In response, Indians — from the top down through the ranks — are pointing out that per capita, India uses far lower quantities of commodities and pollutes far less than nations in the West, particularly the U.S.

Further, Indian politicians and academics are citing consumption in the U.S., the West’s diversion of arable land into the production of ethanol and other biofuels, agricultural subidies, trade barriers from Washington and the European Union and the decline in the exchange rate of the ever-weakening dollar.
Maybe the Indians have a point: Americans use — or throw away — 3,770 calories per person each day, compared with 2,440 calories per person in India, according to the U.N. Food and Agricultural Organzation.

Americans are also the largest per-capita consumers in any major economy of the most energy-intensive common food source, beef, the U.S. Agricultural Department says.

But the elephant in the room is India’s population of 1.13 billion plus — almost quadruple the U.S. population of 300 million. The planet simply can’t support both our own voracious consumption and Indians’ rapidly growing appetite for cars, consumer goods and other resource-devouring trappings of Western-style wealth. 

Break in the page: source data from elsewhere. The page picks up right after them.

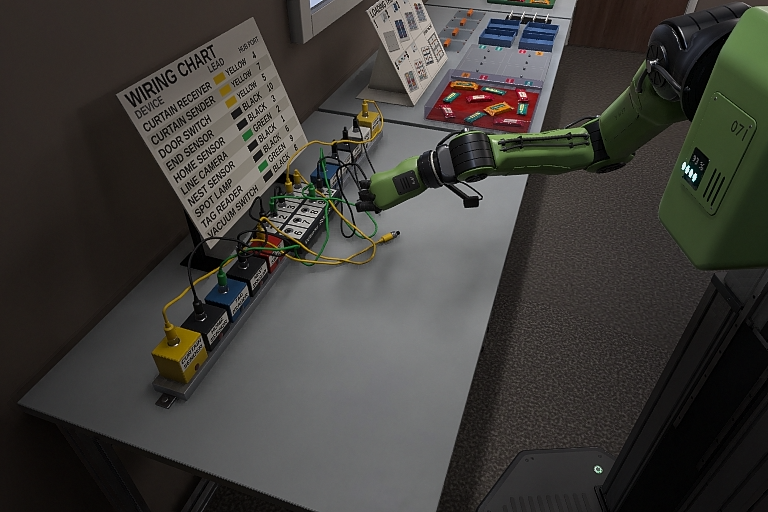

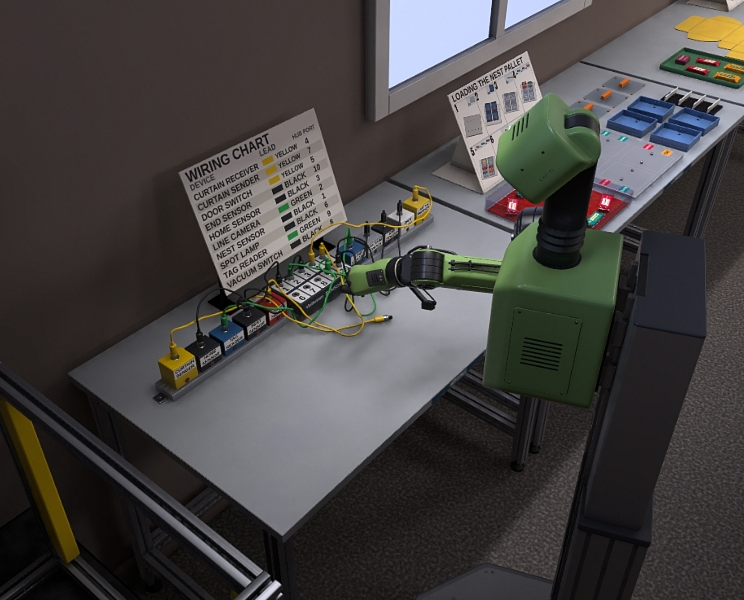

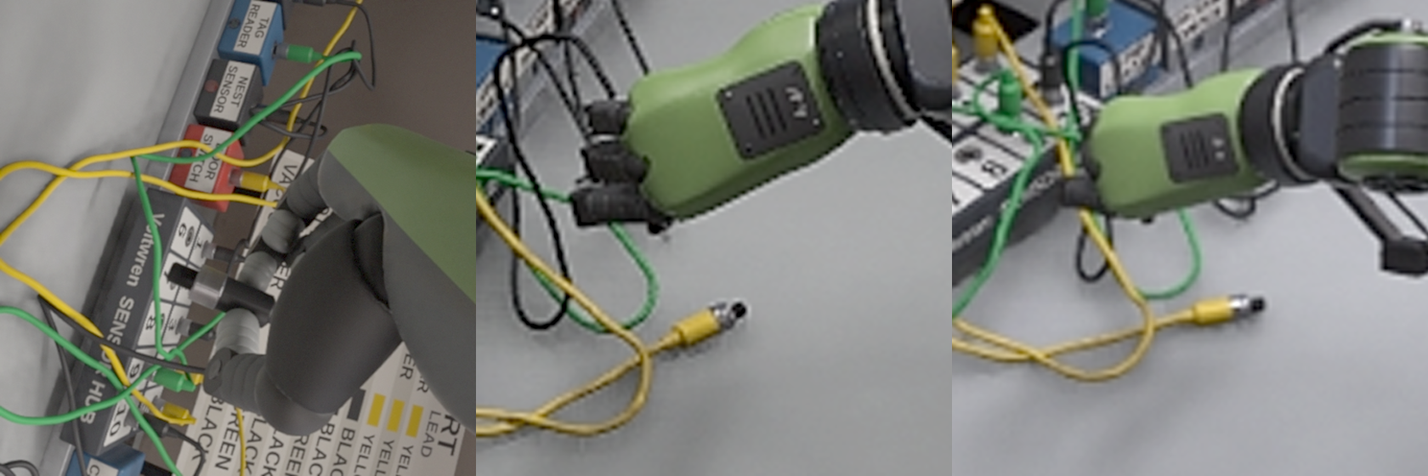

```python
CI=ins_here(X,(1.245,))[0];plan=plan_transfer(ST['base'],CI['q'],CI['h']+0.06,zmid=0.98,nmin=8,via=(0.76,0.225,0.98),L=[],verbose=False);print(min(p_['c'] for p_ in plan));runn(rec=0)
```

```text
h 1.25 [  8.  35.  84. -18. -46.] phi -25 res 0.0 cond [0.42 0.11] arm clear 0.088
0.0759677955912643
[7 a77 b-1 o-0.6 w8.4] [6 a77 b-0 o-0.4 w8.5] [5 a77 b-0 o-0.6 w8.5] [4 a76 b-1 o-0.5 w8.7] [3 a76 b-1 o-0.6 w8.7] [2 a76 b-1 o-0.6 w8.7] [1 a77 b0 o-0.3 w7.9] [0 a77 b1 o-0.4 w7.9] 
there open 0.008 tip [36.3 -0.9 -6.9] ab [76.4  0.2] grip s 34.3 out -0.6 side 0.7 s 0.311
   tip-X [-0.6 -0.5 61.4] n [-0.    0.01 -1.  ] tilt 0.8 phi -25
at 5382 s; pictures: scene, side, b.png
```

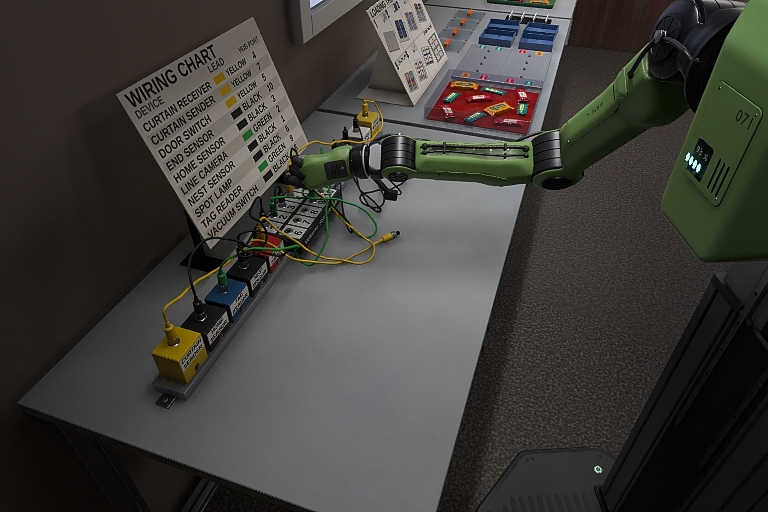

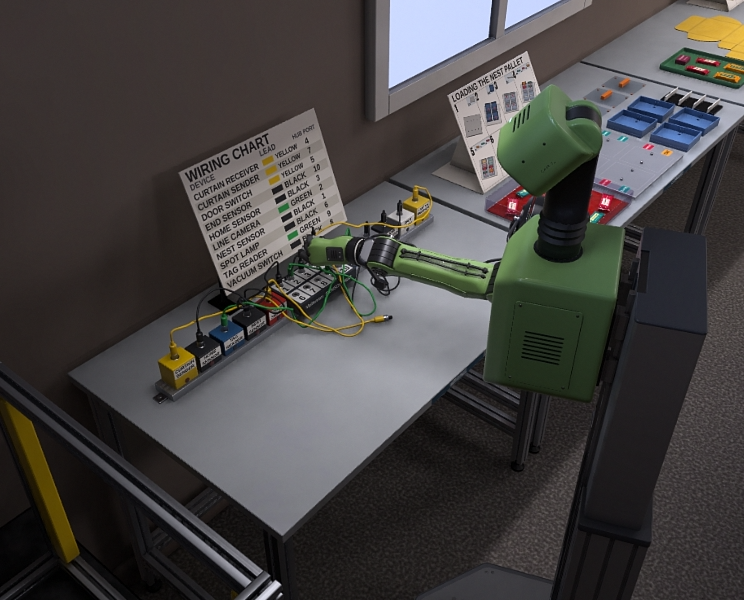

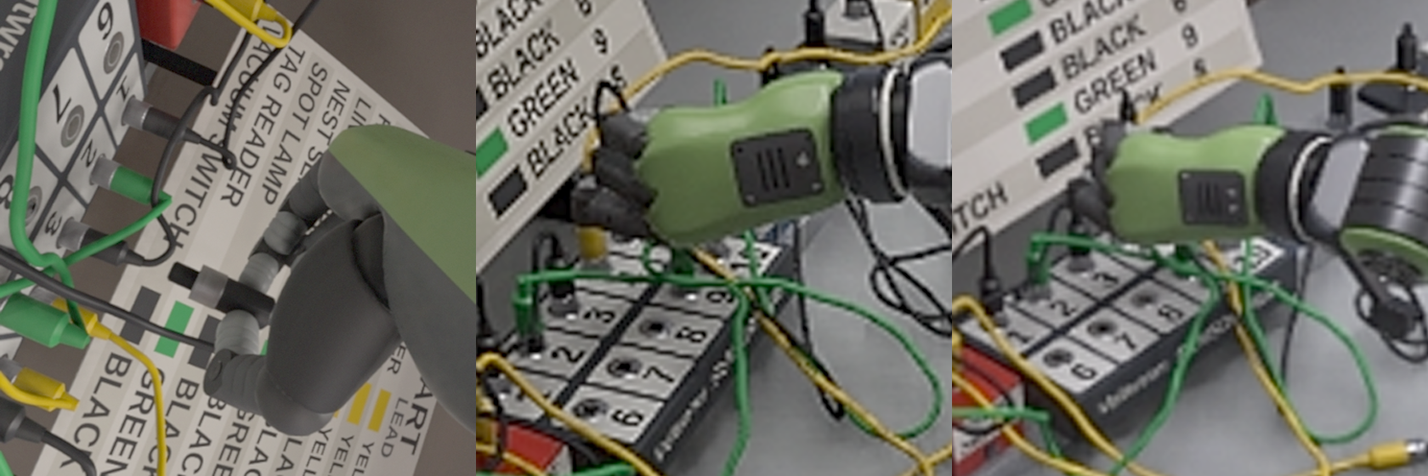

Perhaps, as Mehta is urging, the West should be adjusting to a changing world. And perhaps India, in turn, should strive to show the West a cleaner, greener path to prosperity.

Energy policies that would leave the U.S. less oil-addicted and its populace leaner would unquestionably reap dividends. Come to think of it, perhaps these goals could be achieved by the low-tech practice of walking — saving on gasoline and burn calories, not to mention the corresponding reduction in demand for liposuction.